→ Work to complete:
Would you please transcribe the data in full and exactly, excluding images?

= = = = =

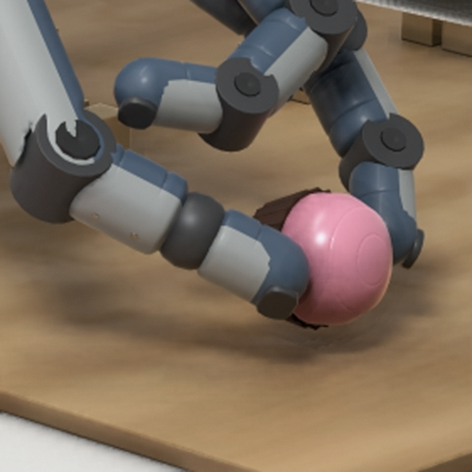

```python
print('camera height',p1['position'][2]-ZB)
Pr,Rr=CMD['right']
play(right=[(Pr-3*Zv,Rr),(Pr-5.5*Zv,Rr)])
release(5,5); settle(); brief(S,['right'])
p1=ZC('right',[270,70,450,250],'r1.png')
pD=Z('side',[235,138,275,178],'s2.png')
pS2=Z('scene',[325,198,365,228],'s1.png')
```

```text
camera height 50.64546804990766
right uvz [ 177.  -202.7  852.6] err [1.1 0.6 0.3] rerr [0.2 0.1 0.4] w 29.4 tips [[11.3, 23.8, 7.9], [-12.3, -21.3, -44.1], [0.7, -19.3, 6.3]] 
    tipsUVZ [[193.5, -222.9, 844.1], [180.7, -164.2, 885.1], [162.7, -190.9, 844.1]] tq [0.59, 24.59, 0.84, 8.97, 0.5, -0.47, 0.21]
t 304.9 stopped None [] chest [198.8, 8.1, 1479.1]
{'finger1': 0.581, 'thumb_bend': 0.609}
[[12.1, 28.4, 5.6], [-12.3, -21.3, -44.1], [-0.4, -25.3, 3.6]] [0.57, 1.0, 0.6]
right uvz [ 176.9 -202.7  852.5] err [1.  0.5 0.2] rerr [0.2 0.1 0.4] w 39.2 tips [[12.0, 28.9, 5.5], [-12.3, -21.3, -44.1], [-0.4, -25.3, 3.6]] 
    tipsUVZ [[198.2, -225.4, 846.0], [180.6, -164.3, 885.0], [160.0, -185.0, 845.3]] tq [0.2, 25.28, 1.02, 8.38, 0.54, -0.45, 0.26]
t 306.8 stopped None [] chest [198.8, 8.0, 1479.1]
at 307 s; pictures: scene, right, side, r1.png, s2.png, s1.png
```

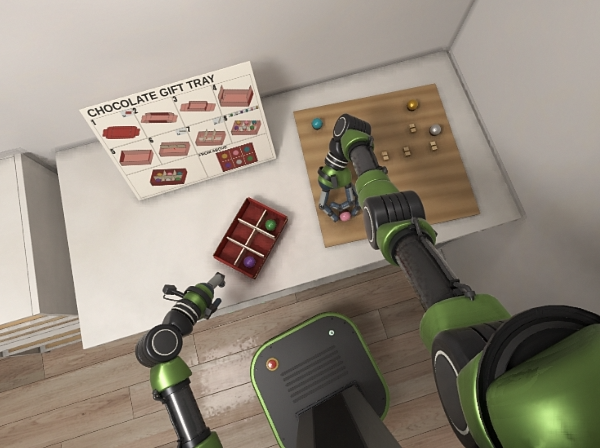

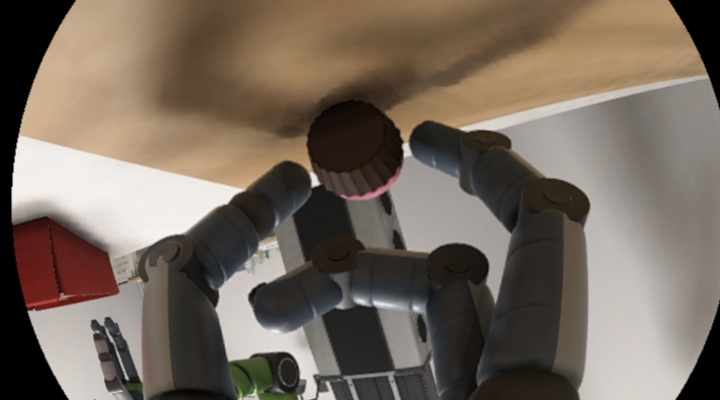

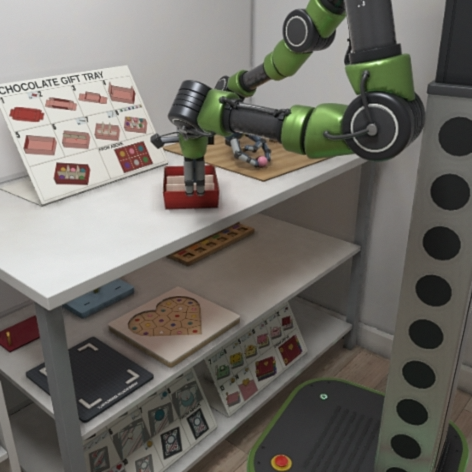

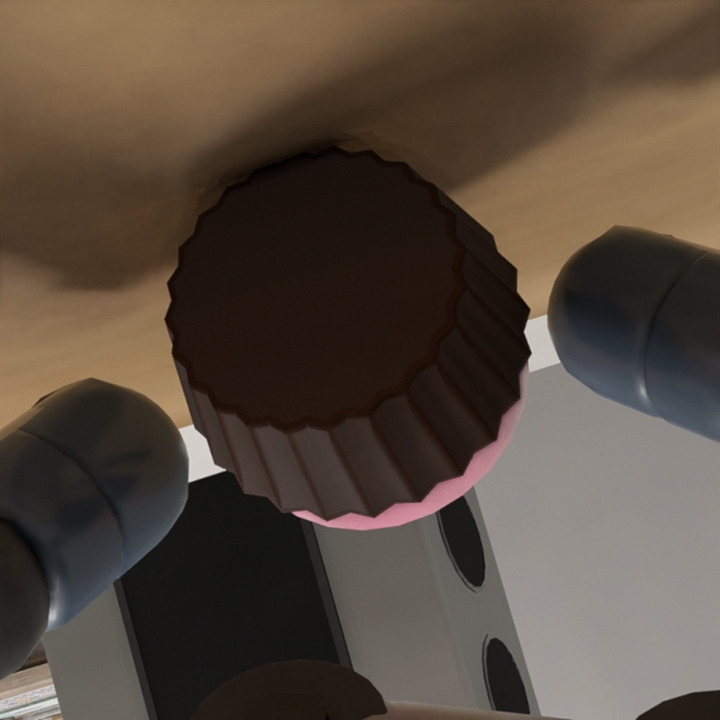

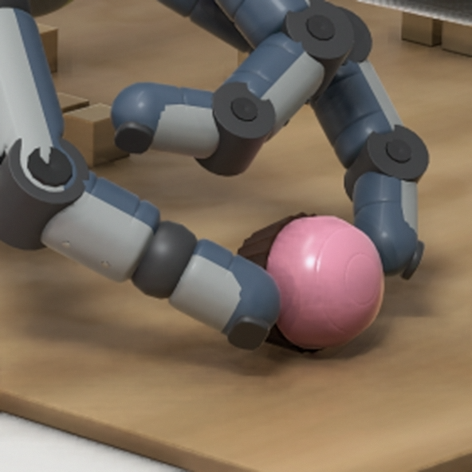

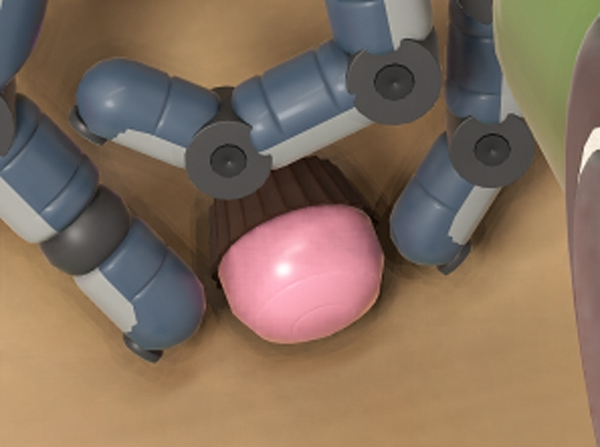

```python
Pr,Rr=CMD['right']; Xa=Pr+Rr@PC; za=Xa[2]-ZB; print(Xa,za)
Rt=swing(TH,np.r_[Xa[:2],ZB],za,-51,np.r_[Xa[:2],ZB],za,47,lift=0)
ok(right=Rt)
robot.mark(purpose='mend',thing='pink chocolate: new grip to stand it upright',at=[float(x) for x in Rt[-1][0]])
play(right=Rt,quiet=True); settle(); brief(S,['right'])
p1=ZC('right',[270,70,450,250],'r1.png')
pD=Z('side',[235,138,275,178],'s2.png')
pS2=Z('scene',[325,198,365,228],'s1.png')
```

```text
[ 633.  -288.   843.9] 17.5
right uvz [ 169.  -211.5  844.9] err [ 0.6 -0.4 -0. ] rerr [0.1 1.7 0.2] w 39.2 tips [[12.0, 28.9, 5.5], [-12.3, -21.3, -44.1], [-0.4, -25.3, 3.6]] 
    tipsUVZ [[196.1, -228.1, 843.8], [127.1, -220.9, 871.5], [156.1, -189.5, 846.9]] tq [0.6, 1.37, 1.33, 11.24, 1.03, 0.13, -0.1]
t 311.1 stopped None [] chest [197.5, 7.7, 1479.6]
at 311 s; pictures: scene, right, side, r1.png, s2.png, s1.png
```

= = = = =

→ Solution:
```python
print('camera height',p1['position'][2]-ZB)
Pr,Rr=CMD['right']
play(right=[(Pr-3*Zv,Rr),(Pr-5.5*Zv,Rr)])
release(5,5); settle(); brief(S,['right'])
p1=ZC('right',[270,70,450,250],'r1.png')
pD=Z('side',[235,138,275,178],'s2.png')
pS2=Z('scene',[325,198,365,228],'s1.png')
```

```text
camera height 50.64546804990766
right uvz [ 177.  -202.7  852.6] err [1.1 0.6 0.3] rerr [0.2 0.1 0.4] w 29.4 tips [[11.3, 23.8, 7.9], [-12.3, -21.3, -44.1], [0.7, -19.3, 6.3]] 
    tipsUVZ [[193.5, -222.9, 844.1], [180.7, -164.2, 885.1], [162.7, -190.9, 844.1]] tq [0.59, 24.59, 0.84, 8.97, 0.5, -0.47, 0.21]
t 304.9 stopped None [] chest [198.8, 8.1, 1479.1]
{'finger1': 0.581, 'thumb_bend': 0.609}
[[12.1, 28.4, 5.6], [-12.3, -21.3, -44.1], [-0.4, -25.3, 3.6]] [0.57, 1.0, 0.6]
right uvz [ 176.9 -202.7  852.5] err [1.  0.5 0.2] rerr [0.2 0.1 0.4] w 39.2 tips [[12.0, 28.9, 5.5], [-12.3, -21.3, -44.1], [-0.4, -25.3, 3.6]] 
    tipsUVZ [[198.2, -225.4, 846.0], [180.6, -164.3, 885.0], [160.0, -185.0, 845.3]] tq [0.2, 25.28, 1.02, 8.38, 0.54, -0.45, 0.26]
t 306.8 stopped None [] chest [198.8, 8.0, 1479.1]
at 307 s; pictures: scene, right, side, r1.png, s2.png, s1.png
```







```python
Pr,Rr=CMD['right']; Xa=Pr+Rr@PC; za=Xa[2]-ZB; print(Xa,za)
Rt=swing(TH,np.r_[Xa[:2],ZB],za,-51,np.r_[Xa[:2],ZB],za,47,lift=0)
ok(right=Rt)
robot.mark(purpose='mend',thing='pink chocolate: new grip to stand it upright',at=[float(x) for x in Rt[-1][0]])
play(right=Rt,quiet=True); settle(); brief(S,['right'])
p1=ZC('right',[270,70,450,250],'r1.png')
pD=Z('side',[235,138,275,178],'s2.png')
pS2=Z('scene',[325,198,365,228],'s1.png')
```

```text
[ 633.  -288.   843.9] 17.5
right uvz [ 169.  -211.5  844.9] err [ 0.6 -0.4 -0. ] rerr [0.1 1.7 0.2] w 39.2 tips [[12.0, 28.9, 5.5], [-12.3, -21.3, -44.1], [-0.4, -25.3, 3.6]] 
    tipsUVZ [[196.1, -228.1, 843.8], [127.1, -220.9, 871.5], [156.1, -189.5, 846.9]] tq [0.6, 1.37, 1.33, 11.24, 1.03, 0.13, -0.1]
t 311.1 stopped None [] chest [197.5, 7.7, 1479.6]
at 311 s; pictures: scene, right, side, r1.png, s2.png, s1.png
```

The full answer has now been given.